The Air Force has been saying for years that it needs 380 Raptor stealth fighters to fill out its fighter force, but Congress has capped the program at 180 to keep costs around $60 billion. To make up for the shortfall, the Air Force is considering upgrading 180 of its youngest F-15s with new "electronically scanned" APG-63(v)3 radars roughly comparable to the Raptor's APG-77. What you get is a "Raptor Lite" lacking only the Raptor's stealth and more powerful engines.
Traditional radars are mechanically steered. In other words, you've got one antenna that literally sweeps back and forth, emitting radio waves to detect targets. That creates blind spots. In the new "Active Electronically Scanned Array" radars, by contrast, there are hundreds of individual emitters all packed together, each capable of shooting its beam in a different direction. With an AESA (pronounced "ay-ee-suh," you can scan a whole lot of airspace with just one jet -- and there are all sorts of fringe benefits. AESAs can be focused to jam other radars or even to transmit data.
"Are there any drawbacks to the AESA?" Air Power Australia asks:
And as AESAs get cheaper, more fighters are being retrofitted or having them installed on the production line, especially in the U.S. Eighteen
Alaska-based F-15s received early-model (v)2 AESAs in the 1990s (these jets are now cascading down to Kadena, Japan, as Alaska get Raptors) and new Super Hornets got APG-79s beginning last year. The Air National Guard is next. The 180
AESA-equipped "Golden Eagles" will equip U.S.-based fighter squadrons, assuming Congress keeps the cash coming. The F-35's radar will be an
AESA, too, of course -- and the European Typhoon might get AESA sometime down the line.

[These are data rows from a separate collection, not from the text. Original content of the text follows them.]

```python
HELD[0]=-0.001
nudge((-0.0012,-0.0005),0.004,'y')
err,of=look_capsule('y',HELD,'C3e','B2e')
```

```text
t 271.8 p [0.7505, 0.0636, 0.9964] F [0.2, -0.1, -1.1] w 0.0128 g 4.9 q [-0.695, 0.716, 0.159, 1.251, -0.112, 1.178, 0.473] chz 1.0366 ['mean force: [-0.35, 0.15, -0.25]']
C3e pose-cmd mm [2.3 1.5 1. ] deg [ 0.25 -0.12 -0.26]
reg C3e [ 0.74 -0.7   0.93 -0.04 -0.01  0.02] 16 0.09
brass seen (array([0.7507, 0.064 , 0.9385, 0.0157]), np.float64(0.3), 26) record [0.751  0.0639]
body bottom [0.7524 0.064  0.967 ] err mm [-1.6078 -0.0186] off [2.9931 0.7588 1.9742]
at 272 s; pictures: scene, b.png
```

UPDATE: Noah here, with a question. One of the biggest arguments for the Raptor was that China was starting, barely, to catch up to America's fighter jet force, building planes that might be considered in the same ballpark as old-school F-15s. But now that these U.S. jets are getting an AESA upgrade, doesn't that only undermine the case for the Raptor even further?